A Walk West

FTLComm - Tisdale - April 6, 2001
Though it was still only about four degrees above freezing it was a fine evening and a good change to get outside. There is a simplicity in going for a walk, you get to make choices, choices that will determine what you will see and what you will think about but we rarely ponder these choices and in this case for me it is automatic. East is fine, North is okay and South is interesting but when the sun it setting there is only one direction to go and that is West. With only a block from the edge of town this decision had the distinct possiblity of producing a short walk.

At the end of the Street I looked back into Tisdale and took the picture seen above with the sun behind me and the spring street to the East. I then ambled off across some grass through two ditches and found myself on a stubble field of last year's canola. This time last year or the year before such a field would have been powder dry but this year it was only the mulch from last years harvest that prevented me from descending into a mire.
A few hundred yards of squishy stubble field and then I came to the ditch by the CP rail line with still hip deep snow. Careful stepping only saw me sink to mid thigh twice. Once up on the track it was a place just begging to be photographed. The sky, the setting sun the monoscape of flat land all around so below is a QuickTime VR panorama of that scene as you begin looking North and swing all around to see what the town looks like from this view point. (As stated before if this scene appears on your screen vertically you do not have QuickTime loaded in your machine download the free viewer and you will be able to enjoy this scene and QuickTime movies as well. Microsoft's media player is incapable of displaying a virtual reality scene.)
 

(The apparent break in the rail looking North and the extra rail looking South are both anomolies from the blending process of combining many pictures together to present this scene as a panorama)

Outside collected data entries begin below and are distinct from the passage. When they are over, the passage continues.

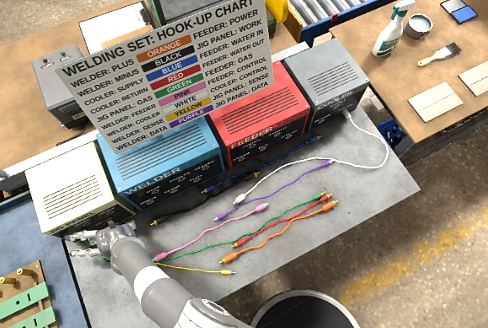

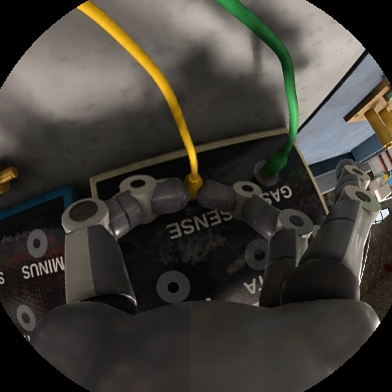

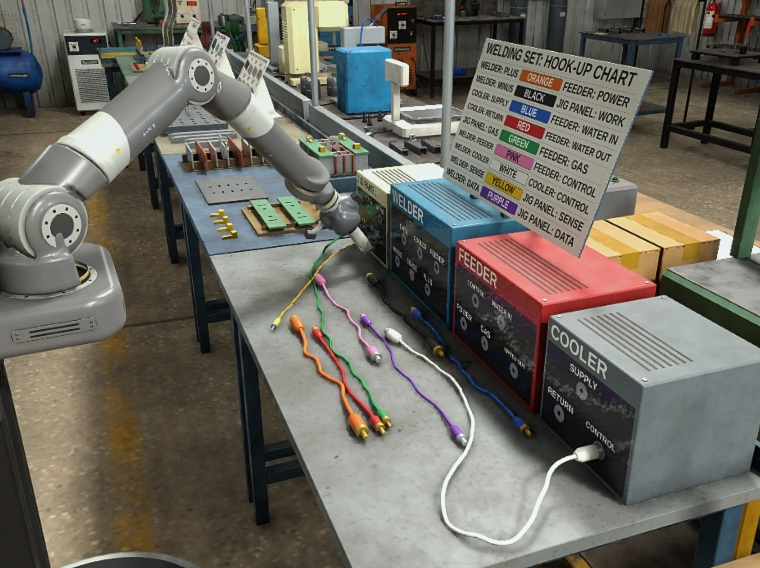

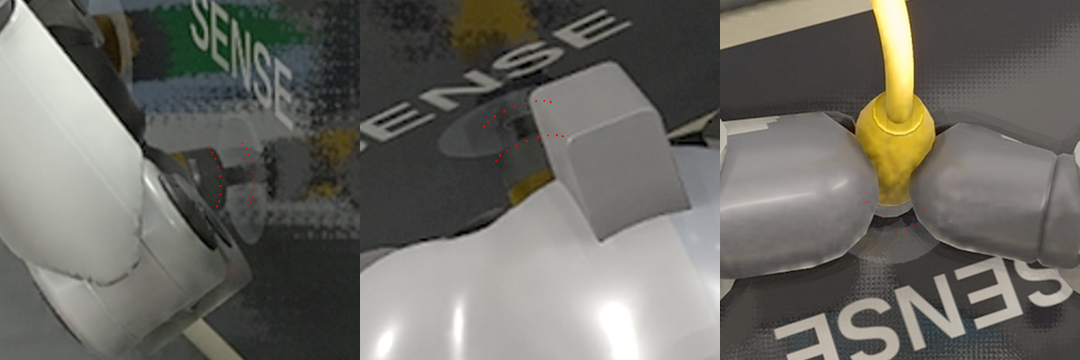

Now wanting to temp fate any more I chose not to return over the soft field but would walk home on the railway track.

In the one block length of CP track I encountered eight destroyed tyes like this one (on the right) and it is easy to see that the road bed has been moving up and down as you can see countless spikes standing well above the rails they are suppose to be holding down in place. Railway tracks will work up and down as a train passes over them and if the road bed is soft the damage can rapidly increase often this sort of thing leads to derailments.
 

Southern Saskatchewan has had several derailments this winter included two in the Wilcox area due to broken rails. This CP line has heavy steel in it but the rails are in tough shape. In this one block of distance several badly deformed rail ends were seen and these two almost opposite one another were photographed. The end of a rail takes considerable pounding from heavy loads and the ball (top) of the rail will deform spreading out and this of course increases the impact of each passing
 

wheel to the point that the rate of damage increases and ultimately failure will occur.

In the picture on the right you will notice that pieces of steel have left the rail and both ends of the joint are hammered out.

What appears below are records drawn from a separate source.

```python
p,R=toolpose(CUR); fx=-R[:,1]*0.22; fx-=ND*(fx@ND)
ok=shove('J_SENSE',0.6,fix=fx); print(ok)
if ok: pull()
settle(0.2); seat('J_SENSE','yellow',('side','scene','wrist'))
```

With conditions like this trains have to reduce speed considerably to prevent knocking out the track from under them. But the real danger for a community is the possiblity of hazardous commodities being carried in a train and the track giving way, spilling dangerous chemicals into the environment.
 
 

This is a "daimond" a railway crossing railway with the CN line going East and West and the CP line passing North to South. These are expensive structures and have a high potential for causing a derailment. Often when worn these things are changed as a single unit, but from the pieces nearby it is likely that this one has been repaired many times to keep it safe.

However as you can see the little arrow points to a clean break in an outer support to this structure. There is a good chance that this break alone is not a serious danger as this piece of equipment has built into it a good deal of strength and redundancy but it does suggest a need to be checked out.
Having spent a bit of time working on the railway in another time, I can see that both lines were straight and have great ballast but the CP line looks like it certainly could use some work. The steel on the CN line is lighter but its tyes are excellent and in general it is in much better repair.